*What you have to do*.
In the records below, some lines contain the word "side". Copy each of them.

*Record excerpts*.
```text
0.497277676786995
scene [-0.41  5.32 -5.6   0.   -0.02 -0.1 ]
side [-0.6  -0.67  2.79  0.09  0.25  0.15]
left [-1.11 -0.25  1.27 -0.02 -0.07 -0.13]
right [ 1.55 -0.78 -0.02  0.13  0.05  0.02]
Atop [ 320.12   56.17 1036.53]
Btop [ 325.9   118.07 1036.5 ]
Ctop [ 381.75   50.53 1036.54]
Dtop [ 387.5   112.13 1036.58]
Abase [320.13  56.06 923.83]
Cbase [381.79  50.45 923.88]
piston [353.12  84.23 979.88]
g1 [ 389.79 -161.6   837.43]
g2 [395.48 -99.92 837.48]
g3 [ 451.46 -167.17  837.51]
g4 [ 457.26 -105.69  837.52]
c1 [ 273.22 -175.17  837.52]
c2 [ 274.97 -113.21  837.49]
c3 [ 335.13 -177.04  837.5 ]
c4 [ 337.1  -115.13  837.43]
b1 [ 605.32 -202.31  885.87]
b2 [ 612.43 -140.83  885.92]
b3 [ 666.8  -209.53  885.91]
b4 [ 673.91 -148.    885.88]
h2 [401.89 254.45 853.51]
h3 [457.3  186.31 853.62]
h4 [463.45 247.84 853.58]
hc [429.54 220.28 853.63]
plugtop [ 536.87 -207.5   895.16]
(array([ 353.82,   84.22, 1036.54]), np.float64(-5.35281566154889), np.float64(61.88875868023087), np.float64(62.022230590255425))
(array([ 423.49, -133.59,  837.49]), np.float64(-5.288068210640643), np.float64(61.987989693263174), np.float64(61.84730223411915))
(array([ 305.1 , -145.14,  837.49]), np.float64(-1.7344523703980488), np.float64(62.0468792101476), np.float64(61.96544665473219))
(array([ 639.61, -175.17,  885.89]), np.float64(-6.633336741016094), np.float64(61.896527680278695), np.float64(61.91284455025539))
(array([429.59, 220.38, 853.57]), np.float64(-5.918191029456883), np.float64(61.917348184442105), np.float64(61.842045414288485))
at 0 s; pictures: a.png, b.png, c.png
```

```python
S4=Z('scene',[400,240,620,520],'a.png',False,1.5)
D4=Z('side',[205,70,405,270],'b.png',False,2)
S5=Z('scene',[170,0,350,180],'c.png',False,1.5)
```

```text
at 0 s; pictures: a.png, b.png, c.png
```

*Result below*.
side [-0.6  -0.67  2.79  0.09  0.25  0.15]
D4=Z('side',[205,70,405,270],'b.png',False,2)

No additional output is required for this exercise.